İnsanların arılardan ürün aldığını gösteren ilk kayıtlar Avrupa ve Asya’daki yaklaşık 8000 yıl önceki Mezolitik kayalardaki yuva resimleridir.


İlk insanlar arı ürünlerini farklı amaçlar için kullanırlardı. Balı ilk tatlı yiyecek ve ilaç olarak, balmumunu ise çeşitli kullanım amaçları için elde ederlerdi. Ayrıca balı ibadet ettikleri tanrılarına şükranları karşılığında hediye olarak sunarlardı.

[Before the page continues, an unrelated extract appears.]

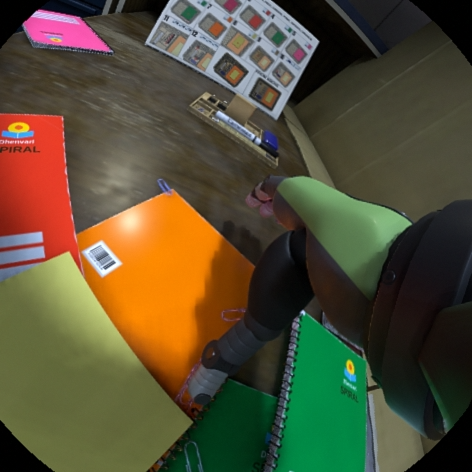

Bal, 14. Yüzyılda şekerin icadı ile önemini yitirmiş gibi görünse de, arı ürünlerinin kimyasal içerikleri 1900’lü yılların ortalarına doğru ciddi anlamda çalışılmaya başlanarak birçok ilacın ve kozmetik ürünün hammaddesi olarak kullanılmaya başlanmıştır.


Bal arılarının dünyadaki genel yayılışına bakıldığı zaman, Avrupa, Doğu Akdeniz ülkeleri, Afrika ve Asya’da farklı arı türleri yaşamaktadır. Ayrıca bütün kıtaların tropiklerinde iğnesiz arılardan(meliponinae) da bal üretimi için yararlanılmaktadır. Buna ek yaban arı kolonileri ve bal karıncaları tarafından da bal üretimi yapılabilmektedir. Yaban arıları tropikal Güney Amerika’nın bir bölümünde, bal yapan karıncalar Avustralya’nın bazı kurak bölgeleri ile Kuzey Amerika’da yaşarlar ve az da olsa bal üretebilirler.

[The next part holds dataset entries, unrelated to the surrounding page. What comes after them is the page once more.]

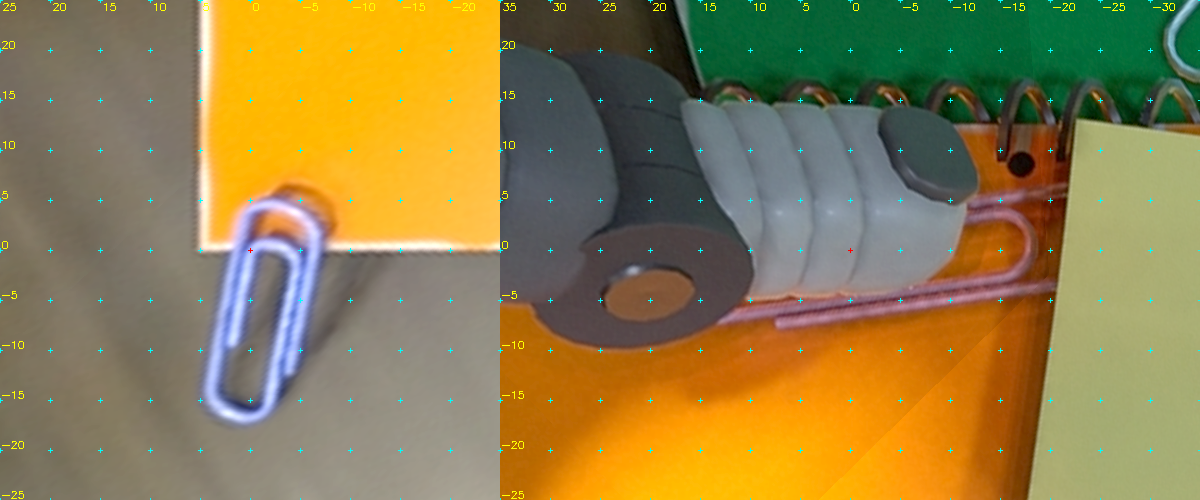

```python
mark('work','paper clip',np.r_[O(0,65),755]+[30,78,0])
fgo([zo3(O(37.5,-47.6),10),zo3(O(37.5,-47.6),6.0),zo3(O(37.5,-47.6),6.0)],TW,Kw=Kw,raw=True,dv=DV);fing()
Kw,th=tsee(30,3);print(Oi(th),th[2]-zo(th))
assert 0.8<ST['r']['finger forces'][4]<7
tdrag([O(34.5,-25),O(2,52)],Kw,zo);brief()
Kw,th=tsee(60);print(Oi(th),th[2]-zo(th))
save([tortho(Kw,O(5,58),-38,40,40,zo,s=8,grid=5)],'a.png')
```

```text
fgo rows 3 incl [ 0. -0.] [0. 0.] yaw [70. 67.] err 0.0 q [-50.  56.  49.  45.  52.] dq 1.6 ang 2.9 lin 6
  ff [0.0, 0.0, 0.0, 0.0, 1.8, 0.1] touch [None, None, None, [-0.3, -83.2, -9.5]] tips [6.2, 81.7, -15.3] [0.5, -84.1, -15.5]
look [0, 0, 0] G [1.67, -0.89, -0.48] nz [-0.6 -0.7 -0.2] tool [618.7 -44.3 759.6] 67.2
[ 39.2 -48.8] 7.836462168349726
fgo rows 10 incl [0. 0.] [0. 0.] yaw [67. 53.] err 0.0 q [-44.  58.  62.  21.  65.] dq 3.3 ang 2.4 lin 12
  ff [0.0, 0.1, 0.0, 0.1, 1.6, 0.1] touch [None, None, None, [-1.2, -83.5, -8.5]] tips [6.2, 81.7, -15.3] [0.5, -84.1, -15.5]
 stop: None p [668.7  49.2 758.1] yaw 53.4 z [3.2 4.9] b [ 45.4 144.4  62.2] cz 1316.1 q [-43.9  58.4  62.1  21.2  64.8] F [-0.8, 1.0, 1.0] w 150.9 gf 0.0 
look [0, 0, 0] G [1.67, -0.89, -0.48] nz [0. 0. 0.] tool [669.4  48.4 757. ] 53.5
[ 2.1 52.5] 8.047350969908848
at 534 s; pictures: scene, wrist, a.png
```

Balın besin içeriğinin insan sağlığına etkisinin yanı sıra olağanüstü bir özelliği de vardır ki bu özellik antimikrobiyal aktivitesidir. Balın bu özelliği nedeniyle Hipokrat zamanından beri hastalıklarda tedavi edici bir araç olarak kullanıldığı bilinmektedir. Eski Mısırlıların, cerrahi pansumanda, göz iltihaplarının tedavisinde, Çinli ve Hintlilerin de çiçek hastalığının yayılmasını önlemede hasta vücudunu bal ile kapladıkları bilinmektedir.


Pek çok kültürde efsanelerde yer bulmuş arı ve bal… En çok da bereket ve zenginliğin simgesi olmuştur. Örneğin eski Anadolu mitolojisinde Tanrıça Kibele’nin doğurganlığı, bolluk bereketi simgeleyen göğüslerinin arının bedeninin arka tarafının betimlenmiş hali olduğu savlanır kimi tarihçiler tarafından.

* Bal çalmak kitabının sonunda yer alan H. Y. imzalı bölümlerden alıntıdır.